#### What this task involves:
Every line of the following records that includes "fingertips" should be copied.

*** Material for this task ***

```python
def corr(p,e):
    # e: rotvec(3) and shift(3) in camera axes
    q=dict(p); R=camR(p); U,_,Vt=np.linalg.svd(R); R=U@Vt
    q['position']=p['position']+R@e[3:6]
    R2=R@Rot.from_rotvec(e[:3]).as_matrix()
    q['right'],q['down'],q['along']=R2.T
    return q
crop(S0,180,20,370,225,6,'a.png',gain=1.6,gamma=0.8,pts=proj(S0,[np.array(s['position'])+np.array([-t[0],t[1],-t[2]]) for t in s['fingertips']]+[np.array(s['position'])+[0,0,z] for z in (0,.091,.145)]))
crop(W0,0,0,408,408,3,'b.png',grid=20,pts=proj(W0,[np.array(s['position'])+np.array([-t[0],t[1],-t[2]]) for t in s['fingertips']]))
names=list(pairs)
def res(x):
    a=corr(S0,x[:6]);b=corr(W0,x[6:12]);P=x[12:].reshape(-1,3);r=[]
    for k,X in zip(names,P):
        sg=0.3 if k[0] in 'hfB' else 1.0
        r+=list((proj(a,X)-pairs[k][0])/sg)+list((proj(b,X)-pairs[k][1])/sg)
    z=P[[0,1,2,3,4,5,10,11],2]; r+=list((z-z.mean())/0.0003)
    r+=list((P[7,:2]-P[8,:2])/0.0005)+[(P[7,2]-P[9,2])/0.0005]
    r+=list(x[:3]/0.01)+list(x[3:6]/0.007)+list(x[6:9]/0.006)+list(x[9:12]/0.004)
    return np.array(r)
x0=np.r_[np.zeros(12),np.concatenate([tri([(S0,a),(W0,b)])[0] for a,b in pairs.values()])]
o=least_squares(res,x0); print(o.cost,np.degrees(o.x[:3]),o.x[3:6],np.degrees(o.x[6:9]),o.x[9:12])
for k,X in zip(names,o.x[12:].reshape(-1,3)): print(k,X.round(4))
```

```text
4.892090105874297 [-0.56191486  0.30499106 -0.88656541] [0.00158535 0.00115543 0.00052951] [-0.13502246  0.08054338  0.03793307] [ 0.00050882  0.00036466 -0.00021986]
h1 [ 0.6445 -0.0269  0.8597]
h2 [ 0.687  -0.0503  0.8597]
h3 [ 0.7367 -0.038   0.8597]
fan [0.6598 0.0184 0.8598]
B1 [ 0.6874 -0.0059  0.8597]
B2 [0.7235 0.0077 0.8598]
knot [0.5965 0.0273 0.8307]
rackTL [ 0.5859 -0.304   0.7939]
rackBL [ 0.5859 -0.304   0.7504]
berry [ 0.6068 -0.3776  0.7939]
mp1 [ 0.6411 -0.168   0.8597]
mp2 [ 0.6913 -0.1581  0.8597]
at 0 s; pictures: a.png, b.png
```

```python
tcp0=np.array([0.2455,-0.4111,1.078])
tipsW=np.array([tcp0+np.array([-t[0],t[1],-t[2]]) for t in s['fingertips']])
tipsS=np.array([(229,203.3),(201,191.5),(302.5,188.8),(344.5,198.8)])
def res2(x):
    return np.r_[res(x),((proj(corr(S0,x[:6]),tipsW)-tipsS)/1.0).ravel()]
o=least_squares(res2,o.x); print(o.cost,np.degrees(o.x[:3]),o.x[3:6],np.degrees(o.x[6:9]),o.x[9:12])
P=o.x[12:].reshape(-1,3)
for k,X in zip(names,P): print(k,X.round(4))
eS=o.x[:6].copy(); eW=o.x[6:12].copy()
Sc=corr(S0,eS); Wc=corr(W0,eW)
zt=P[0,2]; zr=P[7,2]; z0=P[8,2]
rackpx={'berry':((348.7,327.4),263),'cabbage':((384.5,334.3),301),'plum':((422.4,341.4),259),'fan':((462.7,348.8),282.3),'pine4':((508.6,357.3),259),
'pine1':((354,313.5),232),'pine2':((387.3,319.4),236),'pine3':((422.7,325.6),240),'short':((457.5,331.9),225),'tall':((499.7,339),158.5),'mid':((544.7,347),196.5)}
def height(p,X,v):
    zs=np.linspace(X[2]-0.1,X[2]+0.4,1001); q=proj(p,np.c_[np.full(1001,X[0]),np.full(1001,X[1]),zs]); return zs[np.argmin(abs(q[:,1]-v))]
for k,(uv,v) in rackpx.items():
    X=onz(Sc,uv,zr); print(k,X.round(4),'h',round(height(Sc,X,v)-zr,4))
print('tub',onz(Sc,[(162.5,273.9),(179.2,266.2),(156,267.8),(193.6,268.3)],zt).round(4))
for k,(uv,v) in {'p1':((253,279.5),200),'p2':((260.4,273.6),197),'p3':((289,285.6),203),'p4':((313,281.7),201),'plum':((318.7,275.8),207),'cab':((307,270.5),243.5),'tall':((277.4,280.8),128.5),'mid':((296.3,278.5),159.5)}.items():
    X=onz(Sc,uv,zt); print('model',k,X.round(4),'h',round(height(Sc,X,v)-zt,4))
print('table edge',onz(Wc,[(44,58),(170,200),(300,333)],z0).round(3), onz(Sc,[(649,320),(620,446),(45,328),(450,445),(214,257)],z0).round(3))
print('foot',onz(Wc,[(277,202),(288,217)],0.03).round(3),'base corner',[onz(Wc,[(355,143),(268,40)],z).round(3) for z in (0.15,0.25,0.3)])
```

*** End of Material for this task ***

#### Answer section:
crop(S0,180,20,370,225,6,'a.png',gain=1.6,gamma=0.8,pts=proj(S0,[np.array(s['position'])+np.array([-t[0],t[1],-t[2]]) for t in s['fingertips']]+[np.array(s['position'])+[0,0,z] for z in (0,.091,.145)]))
crop(W0,0,0,408,408,3,'b.png',grid=20,pts=proj(W0,[np.array(s['position'])+np.array([-t[0],t[1],-t[2]]) for t in s['fingertips']]))
tipsW=np.array([tcp0+np.array([-t[0],t[1],-t[2]]) for t in s['fingertips']])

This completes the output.